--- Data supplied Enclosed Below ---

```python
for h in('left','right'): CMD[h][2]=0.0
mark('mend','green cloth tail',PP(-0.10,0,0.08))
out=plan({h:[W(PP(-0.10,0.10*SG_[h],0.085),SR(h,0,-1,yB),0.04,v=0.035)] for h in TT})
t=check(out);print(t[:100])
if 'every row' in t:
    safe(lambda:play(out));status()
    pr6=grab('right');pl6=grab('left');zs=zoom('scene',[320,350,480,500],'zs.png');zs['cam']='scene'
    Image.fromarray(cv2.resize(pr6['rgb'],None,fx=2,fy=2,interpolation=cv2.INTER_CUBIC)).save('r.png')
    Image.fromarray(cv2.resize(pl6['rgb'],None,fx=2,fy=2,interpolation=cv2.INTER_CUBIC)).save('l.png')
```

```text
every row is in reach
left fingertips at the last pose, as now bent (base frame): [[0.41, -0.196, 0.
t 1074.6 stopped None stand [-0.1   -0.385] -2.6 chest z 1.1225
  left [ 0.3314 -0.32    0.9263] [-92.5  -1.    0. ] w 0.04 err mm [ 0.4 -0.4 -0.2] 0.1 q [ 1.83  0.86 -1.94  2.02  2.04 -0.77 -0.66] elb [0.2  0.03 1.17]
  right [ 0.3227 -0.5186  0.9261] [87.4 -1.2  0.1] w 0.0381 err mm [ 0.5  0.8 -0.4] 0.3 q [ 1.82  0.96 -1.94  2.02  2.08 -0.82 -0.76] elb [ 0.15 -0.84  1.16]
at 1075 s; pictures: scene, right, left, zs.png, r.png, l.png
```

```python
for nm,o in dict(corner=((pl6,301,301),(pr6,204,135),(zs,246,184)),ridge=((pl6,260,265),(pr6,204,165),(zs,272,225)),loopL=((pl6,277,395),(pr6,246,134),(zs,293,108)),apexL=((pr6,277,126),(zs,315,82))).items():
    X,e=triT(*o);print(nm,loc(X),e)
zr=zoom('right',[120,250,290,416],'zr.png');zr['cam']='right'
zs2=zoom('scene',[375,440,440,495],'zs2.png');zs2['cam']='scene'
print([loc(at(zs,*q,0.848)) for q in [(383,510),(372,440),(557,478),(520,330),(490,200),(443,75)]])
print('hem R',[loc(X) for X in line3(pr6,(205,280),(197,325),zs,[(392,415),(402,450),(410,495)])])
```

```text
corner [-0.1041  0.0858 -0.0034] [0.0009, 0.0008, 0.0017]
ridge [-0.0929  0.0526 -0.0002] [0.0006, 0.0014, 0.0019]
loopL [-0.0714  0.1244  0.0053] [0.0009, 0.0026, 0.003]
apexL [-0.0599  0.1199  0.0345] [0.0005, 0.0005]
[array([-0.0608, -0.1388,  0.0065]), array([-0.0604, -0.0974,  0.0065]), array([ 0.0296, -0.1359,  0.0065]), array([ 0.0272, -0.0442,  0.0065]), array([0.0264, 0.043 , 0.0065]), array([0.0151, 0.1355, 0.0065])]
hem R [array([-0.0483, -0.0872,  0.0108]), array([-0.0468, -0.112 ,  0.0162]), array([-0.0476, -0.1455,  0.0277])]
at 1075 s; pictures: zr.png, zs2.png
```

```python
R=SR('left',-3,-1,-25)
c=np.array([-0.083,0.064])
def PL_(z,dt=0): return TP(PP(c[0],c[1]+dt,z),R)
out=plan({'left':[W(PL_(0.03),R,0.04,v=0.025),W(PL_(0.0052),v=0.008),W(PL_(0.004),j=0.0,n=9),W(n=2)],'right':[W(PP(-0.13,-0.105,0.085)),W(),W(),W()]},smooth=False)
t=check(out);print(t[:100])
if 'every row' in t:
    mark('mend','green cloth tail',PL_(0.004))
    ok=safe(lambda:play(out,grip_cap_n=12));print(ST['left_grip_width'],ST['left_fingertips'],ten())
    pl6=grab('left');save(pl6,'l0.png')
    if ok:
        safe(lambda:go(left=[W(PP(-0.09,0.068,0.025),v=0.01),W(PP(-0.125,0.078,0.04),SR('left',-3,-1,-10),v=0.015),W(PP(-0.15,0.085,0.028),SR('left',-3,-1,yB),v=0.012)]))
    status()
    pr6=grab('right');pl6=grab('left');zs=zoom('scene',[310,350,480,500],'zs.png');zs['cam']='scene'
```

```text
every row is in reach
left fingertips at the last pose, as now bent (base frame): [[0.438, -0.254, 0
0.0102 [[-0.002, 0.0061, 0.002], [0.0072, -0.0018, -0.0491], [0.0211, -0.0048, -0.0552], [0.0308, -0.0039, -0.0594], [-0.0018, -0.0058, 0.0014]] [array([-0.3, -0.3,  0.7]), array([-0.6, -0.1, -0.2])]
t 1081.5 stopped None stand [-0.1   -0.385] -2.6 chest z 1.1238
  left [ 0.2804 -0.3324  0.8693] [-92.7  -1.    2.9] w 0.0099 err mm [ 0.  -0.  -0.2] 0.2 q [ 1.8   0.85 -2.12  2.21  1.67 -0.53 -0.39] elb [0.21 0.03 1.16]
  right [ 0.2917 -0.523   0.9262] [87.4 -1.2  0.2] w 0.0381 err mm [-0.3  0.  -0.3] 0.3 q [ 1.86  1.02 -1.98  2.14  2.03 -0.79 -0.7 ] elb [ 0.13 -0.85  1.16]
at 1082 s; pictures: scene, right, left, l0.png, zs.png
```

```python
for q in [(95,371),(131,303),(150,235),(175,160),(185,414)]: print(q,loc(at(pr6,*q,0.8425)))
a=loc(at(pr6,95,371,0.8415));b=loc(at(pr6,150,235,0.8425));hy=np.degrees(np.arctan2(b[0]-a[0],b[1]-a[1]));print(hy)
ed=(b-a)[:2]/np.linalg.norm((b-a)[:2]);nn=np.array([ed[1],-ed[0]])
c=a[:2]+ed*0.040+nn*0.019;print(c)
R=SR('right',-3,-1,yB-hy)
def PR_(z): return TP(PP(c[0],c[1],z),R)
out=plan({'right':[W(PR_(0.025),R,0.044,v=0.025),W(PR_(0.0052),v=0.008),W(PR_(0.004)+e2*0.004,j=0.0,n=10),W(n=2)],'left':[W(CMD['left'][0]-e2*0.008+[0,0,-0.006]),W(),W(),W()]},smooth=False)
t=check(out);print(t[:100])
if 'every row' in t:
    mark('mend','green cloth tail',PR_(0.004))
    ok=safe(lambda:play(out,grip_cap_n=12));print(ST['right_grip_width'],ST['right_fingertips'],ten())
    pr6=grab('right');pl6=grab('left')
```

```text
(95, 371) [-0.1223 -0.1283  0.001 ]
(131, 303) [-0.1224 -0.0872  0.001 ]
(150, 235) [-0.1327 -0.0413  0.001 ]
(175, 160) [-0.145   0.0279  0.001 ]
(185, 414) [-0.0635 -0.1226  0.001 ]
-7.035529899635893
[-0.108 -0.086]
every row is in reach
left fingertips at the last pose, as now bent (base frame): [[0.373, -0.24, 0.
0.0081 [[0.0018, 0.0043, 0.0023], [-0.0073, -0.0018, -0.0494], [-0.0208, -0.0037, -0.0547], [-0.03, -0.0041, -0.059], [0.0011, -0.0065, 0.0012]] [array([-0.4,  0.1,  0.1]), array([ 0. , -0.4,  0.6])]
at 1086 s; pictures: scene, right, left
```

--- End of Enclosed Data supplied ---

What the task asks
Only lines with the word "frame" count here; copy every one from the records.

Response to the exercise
left fingertips at the last pose, as now bent (base frame): [[0.41, -0.196, 0.
left fingertips at the last pose, as now bent (base frame): [[0.438, -0.254, 0
left fingertips at the last pose, as now bent (base frame): [[0.373, -0.24, 0.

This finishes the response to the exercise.